Hoyer addressed the topic during a radio appearance on Monday morning with ESPN 1000. "That will probably be my greatest source of frustration from this era. I put my head on the pillow every night knowing we put our best foot forward," Hoyer said, per ESPN's Jesse Rogers. "The extensions we offered these guys will hold up exceptionally well against the open market.

"I don't know why guys didn't want to sign. I don't know why guys didn't want to even counteroffer, oftentimes. Every one of these guys would say they wanted to stay in Chicago, 'we wanted to be a Cub,' but then we would sit down and do negotiations, that wasn't how they acted."

Hoyer presented no material details on the Cubs' offers to those players. 

A spring report indicated Chicago had presented Rizzo with a five-year extension worth $70 million -- or, a little over half of what Paul Goldschmidt received from the St. Louis Cardinals in 2019. Goldschmidt's contract made for a logical guidepost in Rizzo's negotiations because of their shared position and similar ages and production levels. There's enough fairway between the Cubs' reported offer and Goldschmidt's deal to envision Rizzo's next pact splitting the gap.

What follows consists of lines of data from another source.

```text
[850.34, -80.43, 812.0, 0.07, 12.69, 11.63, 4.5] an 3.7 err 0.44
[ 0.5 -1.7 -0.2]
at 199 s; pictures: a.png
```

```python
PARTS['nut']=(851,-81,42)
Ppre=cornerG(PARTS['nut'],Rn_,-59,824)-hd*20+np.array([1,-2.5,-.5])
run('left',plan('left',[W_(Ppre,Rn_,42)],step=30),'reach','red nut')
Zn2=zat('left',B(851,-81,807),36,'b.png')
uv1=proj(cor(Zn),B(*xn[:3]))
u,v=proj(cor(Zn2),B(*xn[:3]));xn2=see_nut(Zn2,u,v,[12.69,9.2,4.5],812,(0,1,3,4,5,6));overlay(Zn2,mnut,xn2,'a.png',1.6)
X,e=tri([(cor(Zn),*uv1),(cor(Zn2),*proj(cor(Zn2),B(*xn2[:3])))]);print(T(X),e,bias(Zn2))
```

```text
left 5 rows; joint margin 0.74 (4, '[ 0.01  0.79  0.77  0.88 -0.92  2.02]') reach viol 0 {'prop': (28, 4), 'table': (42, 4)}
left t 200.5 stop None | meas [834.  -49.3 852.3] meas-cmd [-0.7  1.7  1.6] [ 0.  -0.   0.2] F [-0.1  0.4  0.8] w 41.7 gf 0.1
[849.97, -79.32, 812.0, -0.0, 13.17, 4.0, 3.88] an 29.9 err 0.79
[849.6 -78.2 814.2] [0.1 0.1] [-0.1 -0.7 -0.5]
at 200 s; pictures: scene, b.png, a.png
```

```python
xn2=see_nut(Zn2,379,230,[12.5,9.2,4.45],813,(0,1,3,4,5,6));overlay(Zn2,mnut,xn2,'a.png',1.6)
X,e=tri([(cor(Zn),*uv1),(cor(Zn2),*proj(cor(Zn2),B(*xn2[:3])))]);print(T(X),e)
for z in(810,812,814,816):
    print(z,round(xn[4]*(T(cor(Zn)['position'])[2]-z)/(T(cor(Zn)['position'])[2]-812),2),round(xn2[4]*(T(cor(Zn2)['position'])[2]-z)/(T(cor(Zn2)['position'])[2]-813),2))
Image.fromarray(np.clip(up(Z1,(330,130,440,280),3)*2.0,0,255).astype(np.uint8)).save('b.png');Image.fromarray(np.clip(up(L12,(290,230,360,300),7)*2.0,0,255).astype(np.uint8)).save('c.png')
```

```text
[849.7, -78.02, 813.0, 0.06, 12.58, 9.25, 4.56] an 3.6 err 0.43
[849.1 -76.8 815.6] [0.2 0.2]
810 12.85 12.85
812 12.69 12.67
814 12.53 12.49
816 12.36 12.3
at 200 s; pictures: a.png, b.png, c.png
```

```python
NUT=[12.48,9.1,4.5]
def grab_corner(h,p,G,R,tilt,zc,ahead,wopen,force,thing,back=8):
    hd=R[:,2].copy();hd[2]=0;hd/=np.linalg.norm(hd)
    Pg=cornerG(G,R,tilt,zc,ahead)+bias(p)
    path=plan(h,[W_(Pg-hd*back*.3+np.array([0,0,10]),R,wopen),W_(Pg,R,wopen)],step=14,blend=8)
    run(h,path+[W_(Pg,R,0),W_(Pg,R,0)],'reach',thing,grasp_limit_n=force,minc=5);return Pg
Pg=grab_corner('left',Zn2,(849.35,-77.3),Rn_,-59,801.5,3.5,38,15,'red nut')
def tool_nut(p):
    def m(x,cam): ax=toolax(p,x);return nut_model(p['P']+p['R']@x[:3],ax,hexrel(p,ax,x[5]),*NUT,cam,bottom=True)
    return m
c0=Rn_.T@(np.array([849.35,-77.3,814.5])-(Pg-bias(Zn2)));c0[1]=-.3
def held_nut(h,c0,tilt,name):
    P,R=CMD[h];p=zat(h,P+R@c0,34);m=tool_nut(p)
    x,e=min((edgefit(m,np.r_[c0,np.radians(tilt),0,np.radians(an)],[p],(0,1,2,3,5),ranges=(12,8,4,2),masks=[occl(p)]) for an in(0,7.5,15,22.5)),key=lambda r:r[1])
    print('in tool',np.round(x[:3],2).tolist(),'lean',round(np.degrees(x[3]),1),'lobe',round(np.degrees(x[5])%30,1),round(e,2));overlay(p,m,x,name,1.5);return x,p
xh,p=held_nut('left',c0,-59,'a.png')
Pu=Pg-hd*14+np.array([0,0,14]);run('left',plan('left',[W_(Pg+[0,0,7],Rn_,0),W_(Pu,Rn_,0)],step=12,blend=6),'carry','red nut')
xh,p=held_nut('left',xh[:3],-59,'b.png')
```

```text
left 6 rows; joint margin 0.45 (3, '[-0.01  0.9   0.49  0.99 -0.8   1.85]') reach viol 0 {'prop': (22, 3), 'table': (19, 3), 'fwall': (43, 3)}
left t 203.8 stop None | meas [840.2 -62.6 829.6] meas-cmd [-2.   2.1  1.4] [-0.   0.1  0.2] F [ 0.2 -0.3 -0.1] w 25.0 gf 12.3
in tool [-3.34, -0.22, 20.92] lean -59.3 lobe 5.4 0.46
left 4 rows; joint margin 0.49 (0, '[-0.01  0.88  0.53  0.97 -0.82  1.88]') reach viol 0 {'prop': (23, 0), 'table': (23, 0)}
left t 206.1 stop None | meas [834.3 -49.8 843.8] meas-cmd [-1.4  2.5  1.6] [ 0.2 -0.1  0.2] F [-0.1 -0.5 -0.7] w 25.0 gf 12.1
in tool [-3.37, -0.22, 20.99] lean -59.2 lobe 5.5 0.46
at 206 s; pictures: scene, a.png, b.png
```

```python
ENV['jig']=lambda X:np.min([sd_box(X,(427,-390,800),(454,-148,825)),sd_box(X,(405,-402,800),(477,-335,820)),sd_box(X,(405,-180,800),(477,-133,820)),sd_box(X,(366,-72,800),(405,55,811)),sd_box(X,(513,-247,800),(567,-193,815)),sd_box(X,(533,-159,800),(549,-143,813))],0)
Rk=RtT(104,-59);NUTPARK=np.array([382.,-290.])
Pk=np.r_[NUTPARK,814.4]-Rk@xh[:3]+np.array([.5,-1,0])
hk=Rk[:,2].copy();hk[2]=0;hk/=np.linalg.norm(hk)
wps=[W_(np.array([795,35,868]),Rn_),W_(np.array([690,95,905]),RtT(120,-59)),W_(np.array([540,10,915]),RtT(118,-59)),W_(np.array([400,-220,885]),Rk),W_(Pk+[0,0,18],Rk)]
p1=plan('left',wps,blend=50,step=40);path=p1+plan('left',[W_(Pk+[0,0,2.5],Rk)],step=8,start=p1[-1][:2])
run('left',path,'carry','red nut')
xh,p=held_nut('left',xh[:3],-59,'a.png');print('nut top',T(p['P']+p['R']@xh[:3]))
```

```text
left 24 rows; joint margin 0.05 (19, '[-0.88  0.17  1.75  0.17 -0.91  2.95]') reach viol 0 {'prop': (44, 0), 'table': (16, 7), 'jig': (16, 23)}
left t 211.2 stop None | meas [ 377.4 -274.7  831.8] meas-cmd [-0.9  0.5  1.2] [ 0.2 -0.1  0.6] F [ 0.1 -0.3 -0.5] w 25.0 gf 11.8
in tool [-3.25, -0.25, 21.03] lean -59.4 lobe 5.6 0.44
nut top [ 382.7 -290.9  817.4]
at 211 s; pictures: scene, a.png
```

Without any additional information on what the Cubs offered to Rizzo, Bryant, or Báez, Hoyer's intent with his comments are as transparent as the carbon dioxide he expelled to utter them: it's not our fault, folks, the players are just greedy. Perhaps all three are and were seeking more than they will receive, but so what? That's how negotiations work, with teams offering less and both parties attempting to find a suitable compromise. The act of not issuing a counteroffer is, in a sense, a counteroffer itself; one that can lure the other party into raising their offer by more than they would if an actual counteroffer was presented. That's business.

Of course, there's a line of demarcation in baseball for what constitutes "smart business" and what doesn't, and that line is contingent on whether it's the player or the team that is acting within their collectively bargained rights. When Hoyer and the Cubs manipulated Bryant's service time, leaving him a day short of qualifying for free agency a winter earlier -- an act that was met with an unsuccessful grievance -- that was smart business. When the Cubs signed Rizzo to a long-team extension and never corrected the terms as he outperformed (to the extent that FanGraphs estimated he was worth $170 million more than he received), that was smart business. But when the players want their cut, be it by negotiating or by electing to hit the open market to improve their leverage, then it's no longer smart business; it's greed.

This has always been true in baseball, but Hoyer's comments are the latest reminder that nothing -- not playing well, not being a fan favorite, and not winning a championship to break the sport's longest running drought -- can protect a player from being called greedy the minute they're betrothed to a commitment to "smart business" decisions of their own.